A spokesperson for Country Financial said the percentage of its employees who are in hybrid-eligible roles is "nearly all" of its workforce, with those who are not in some sort of hybrid role comprising a "single digit percentage."

At Illinois State University, there are currently 450 employees with active remote work agreements. Those employees are either classified as civil service or administrative professionals, all of whom are eligible under university policy for remote work options if their job duties allow.

McLean County Chamber of Commerce CEO Charlie Moore said the organization recently conducted an employer needs survey exploring what member businesses were doing to recruit and retain employees, as well what was "top of mind or paramount for people for why they accepted a job or chose to leave a job."

"The top two are of no surprise: compensation and benefits," he said. "But the third one was work-life balance and remote work capabilities."

"The assumption based on talking to employers is that those who are finding ways to add additional opportunities to work from home — and/or create flexible work schedules — are probably the ones who are more aggressive in the recruitment and retention of people."

And so are the candidates who seek flexibility, according to Melody Troehler.

"Those days make a difference in terms of desirability for candidates because (they) really want to work from home," she said. "We're seeing candidates get picky and choosy: 'Well, this job is only two days a week (in-office), your job is three days a week — what can you do for me?'"

Authors of Stanford's SIEPR paper predict that, given the incremental but steady rise in hybrid working arrangements over the decades, "we could see 30-40% of working days being done from home.'"

'Going fully remote ... was a no-brainer'

While many employers and employees have pivoted to a hybrid model of work, there are fully remote holdouts.

People working in human resources, information technology, finance, payroll or call center sectors are the most likely type of employee to be fully remote, according to the Stanford SIEPR study.

Dave Christianer lives in Bloomington-Normal. He is a business analyst who works fully remotely — and he began working remotely in 2016, well before the pandemic forced others to do the same thing.

"I don't think I'll ever want to go back," he said of the proverbial office. "When I made the decision last year that I wanted a new job, that was top priority."

Christianer said his Connecticut-based company's CEO explored a "return to office" plan in 2022 and sent a survey out to its employees.

"They got like 95% of the employees back saying, 'No, we don't want to come back.' So they were like, well, we can't can't fight 95% of our entire workforce,'" he said.

For him, the opportunity to work completely from home offers a work-life balance that another job might not.

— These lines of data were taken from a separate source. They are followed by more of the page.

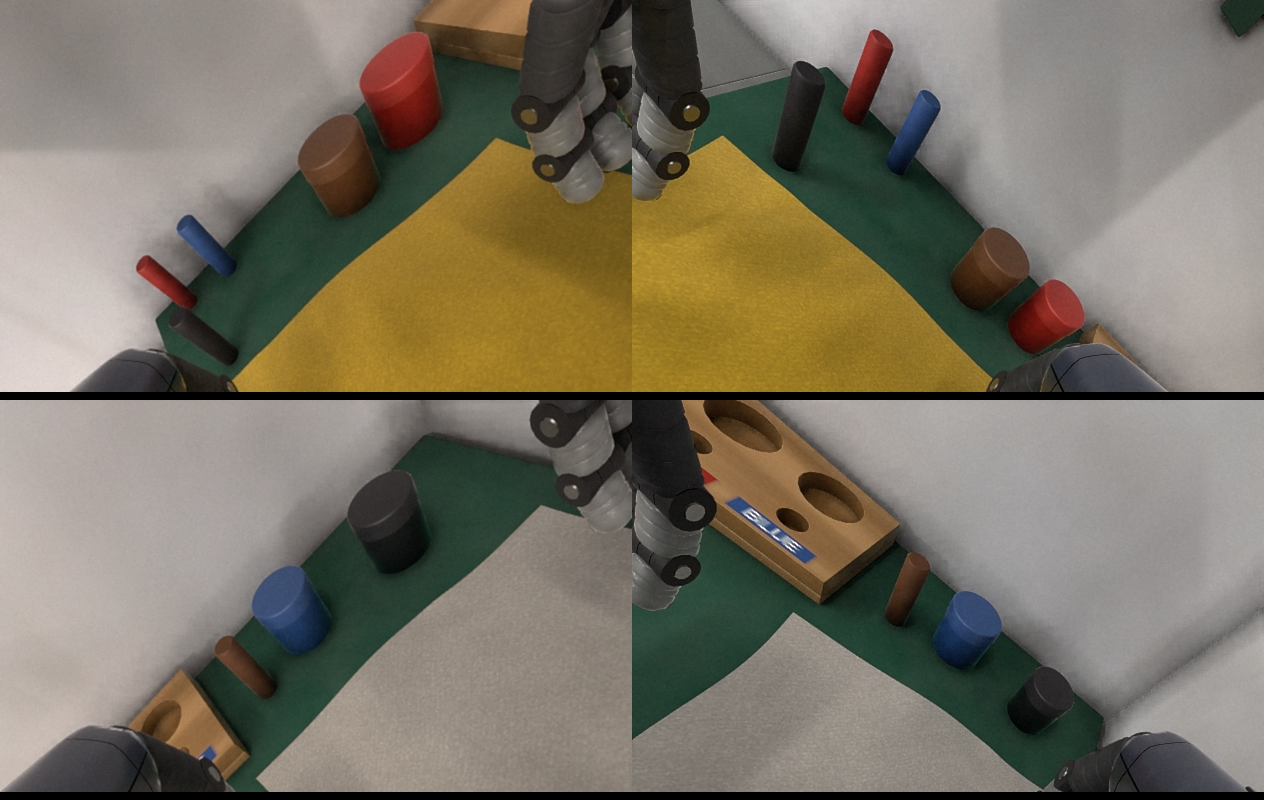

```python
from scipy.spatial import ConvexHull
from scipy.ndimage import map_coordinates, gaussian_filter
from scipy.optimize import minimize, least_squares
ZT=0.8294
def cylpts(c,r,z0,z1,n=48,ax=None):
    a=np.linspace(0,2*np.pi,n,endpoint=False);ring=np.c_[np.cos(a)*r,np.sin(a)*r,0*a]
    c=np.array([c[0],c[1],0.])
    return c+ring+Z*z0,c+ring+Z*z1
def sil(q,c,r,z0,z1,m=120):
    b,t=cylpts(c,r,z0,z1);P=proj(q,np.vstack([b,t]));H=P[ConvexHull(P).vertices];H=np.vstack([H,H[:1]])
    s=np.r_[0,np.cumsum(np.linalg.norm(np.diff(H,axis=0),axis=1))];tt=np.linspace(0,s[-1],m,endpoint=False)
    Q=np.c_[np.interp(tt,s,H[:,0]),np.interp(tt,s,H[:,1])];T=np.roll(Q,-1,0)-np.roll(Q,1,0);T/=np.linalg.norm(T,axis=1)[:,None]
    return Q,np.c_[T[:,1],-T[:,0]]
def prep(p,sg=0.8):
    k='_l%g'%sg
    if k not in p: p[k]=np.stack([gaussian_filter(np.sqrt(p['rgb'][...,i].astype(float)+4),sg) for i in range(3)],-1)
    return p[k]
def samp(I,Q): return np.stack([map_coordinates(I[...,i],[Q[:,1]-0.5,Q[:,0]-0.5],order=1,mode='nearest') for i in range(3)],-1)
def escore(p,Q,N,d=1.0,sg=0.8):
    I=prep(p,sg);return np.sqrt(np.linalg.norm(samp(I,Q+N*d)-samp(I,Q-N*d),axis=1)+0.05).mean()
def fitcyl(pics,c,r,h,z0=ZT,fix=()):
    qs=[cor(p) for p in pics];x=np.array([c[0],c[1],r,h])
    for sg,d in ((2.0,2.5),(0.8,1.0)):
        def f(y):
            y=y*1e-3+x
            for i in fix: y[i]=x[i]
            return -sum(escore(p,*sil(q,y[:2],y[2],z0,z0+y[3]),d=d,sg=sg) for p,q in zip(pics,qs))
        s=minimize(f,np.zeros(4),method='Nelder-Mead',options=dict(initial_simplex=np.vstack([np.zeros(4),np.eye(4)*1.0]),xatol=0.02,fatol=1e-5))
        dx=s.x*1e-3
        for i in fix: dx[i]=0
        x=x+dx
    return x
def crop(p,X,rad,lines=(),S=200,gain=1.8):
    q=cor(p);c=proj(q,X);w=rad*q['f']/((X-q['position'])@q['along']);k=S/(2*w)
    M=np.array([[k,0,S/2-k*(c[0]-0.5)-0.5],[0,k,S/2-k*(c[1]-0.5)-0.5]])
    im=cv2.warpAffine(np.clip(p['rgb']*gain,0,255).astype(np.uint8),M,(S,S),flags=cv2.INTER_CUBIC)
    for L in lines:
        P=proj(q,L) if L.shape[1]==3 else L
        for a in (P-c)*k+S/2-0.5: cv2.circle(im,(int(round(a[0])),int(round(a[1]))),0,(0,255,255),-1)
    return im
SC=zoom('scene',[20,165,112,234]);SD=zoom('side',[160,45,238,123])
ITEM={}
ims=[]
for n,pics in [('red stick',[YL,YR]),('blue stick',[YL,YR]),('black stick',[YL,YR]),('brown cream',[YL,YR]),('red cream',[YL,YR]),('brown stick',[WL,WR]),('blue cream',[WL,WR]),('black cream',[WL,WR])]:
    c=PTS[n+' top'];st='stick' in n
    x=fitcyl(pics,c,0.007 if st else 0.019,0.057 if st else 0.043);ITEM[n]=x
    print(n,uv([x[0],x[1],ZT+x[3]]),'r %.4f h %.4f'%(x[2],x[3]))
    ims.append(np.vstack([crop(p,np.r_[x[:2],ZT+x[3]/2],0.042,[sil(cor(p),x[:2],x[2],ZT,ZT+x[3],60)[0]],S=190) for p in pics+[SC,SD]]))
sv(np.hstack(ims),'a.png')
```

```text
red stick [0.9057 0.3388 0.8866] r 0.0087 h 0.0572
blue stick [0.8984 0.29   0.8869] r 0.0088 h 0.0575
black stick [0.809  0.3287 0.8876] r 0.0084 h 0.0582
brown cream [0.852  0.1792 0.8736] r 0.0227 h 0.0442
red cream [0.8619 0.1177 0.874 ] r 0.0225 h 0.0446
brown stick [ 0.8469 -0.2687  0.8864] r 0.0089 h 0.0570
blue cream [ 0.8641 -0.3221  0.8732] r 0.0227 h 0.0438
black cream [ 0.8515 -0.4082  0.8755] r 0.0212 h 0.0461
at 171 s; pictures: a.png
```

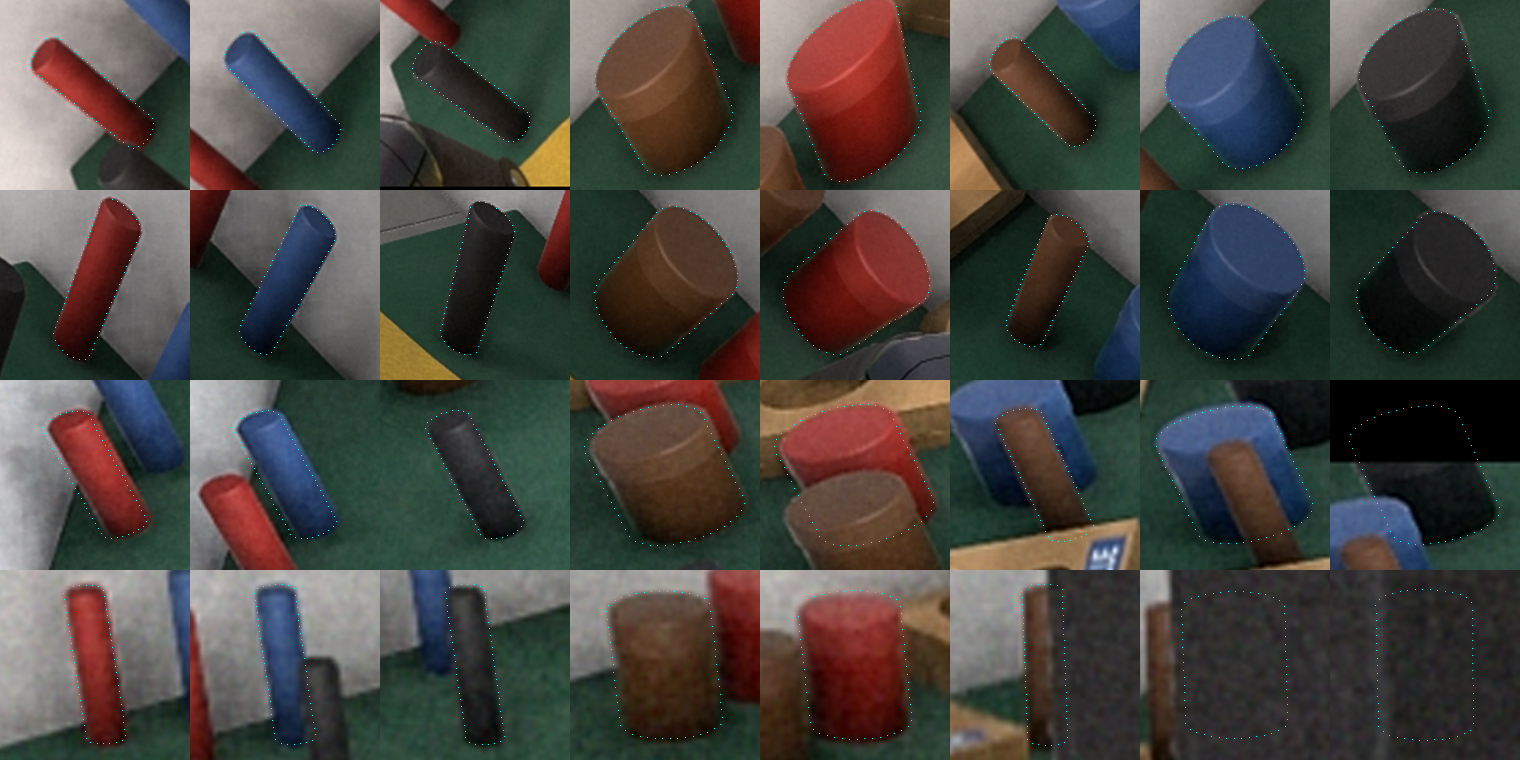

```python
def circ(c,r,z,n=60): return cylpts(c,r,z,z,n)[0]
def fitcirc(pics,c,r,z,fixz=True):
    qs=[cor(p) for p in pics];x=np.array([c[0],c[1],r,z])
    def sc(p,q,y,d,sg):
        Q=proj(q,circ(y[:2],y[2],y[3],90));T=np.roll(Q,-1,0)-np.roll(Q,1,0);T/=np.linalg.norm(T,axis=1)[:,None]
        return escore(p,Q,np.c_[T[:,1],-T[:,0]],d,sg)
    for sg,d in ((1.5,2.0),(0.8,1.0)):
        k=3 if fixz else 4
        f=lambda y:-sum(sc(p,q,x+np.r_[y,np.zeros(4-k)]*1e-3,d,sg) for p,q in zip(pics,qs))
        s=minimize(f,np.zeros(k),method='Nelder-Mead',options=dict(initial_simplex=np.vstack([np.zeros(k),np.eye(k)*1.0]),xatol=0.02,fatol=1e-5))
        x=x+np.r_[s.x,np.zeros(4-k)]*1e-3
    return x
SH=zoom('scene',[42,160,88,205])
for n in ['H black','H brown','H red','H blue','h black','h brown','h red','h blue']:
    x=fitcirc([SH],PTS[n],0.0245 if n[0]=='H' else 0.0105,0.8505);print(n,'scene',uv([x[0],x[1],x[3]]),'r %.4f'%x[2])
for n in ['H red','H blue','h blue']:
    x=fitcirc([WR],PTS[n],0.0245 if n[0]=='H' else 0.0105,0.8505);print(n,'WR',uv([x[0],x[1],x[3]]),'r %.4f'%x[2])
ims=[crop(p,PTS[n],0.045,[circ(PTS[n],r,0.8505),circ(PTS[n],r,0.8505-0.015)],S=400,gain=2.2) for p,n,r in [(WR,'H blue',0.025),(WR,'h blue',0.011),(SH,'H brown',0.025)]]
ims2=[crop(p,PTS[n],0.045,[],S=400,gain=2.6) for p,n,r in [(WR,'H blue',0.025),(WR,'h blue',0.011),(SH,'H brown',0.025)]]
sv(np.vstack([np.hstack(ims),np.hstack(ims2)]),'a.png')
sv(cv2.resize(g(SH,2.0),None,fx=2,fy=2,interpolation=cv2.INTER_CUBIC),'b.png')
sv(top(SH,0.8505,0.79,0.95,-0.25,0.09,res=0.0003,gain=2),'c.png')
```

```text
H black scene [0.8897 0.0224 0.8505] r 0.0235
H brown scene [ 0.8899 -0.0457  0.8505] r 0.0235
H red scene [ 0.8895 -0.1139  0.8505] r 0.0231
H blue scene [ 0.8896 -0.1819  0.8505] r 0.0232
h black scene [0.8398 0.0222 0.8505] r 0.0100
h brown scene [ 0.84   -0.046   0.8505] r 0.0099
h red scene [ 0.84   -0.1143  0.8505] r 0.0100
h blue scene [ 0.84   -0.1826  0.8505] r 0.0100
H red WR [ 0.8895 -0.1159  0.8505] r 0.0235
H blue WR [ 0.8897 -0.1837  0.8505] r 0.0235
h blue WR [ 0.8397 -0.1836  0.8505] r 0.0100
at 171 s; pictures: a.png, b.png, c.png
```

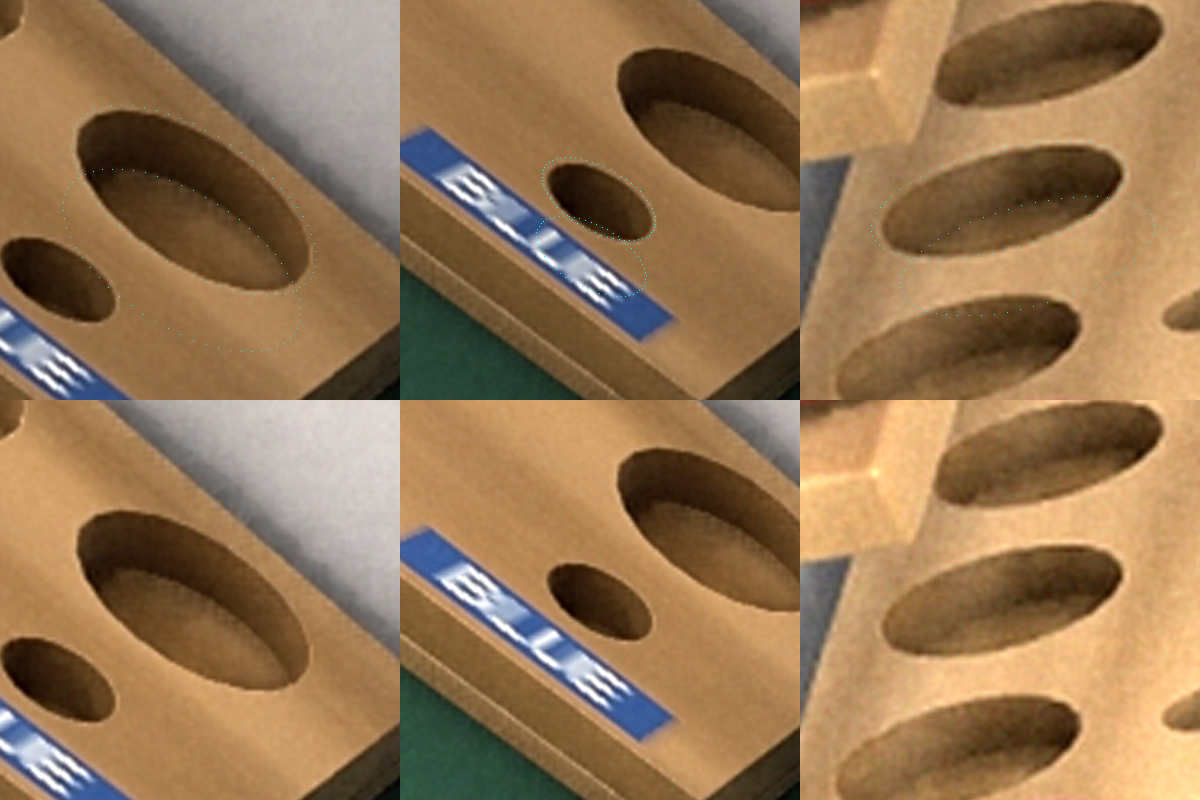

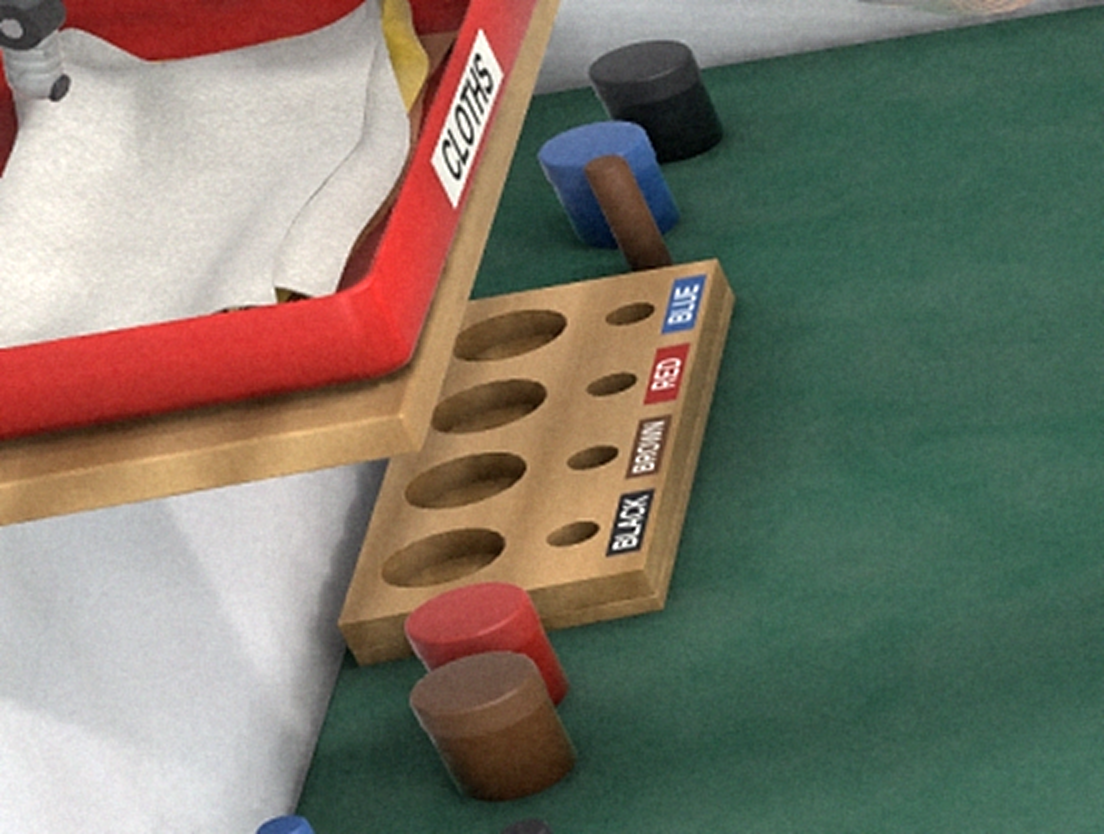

"If my wife was working a full-time schedule, if I was working a full-time schedule in-office, I don't know if our house would be clean," he said. "I don't know if I would have the energy to be social and go out, hang out with friends."

The pay was a perk, too — more than what other, local companies offered.

Blake Sterzinger, a Bloomington-based IT professional, found this out when he accepted a remote position last year. He hadn't specifically sought a remote job, but it was the one that offered him more money in the end.

"The more I looked around, the more I saw that remote employers were paying substantially more, like 40-60%, more than was being paid in the local market," he said.

"For me, going fully remote ... was a no brainer. I'll happily take a Chicago developer's salary down here in Bloomington-Normal just because I don't have to pay all of the additional charges of living in a major metropolitan area."

That's one reason why Melody Troehler hopes the companies that can offer remote work continue to do so, despite the push back she said she's recently seen.

"I hope employers continue to see that this could potentially be a great benefit when it comes to attracting talent to the workplace — not just as a way to get a lot of work done, but as a really great way to keep people in the communities that they love ... while being an amazing employee," she said.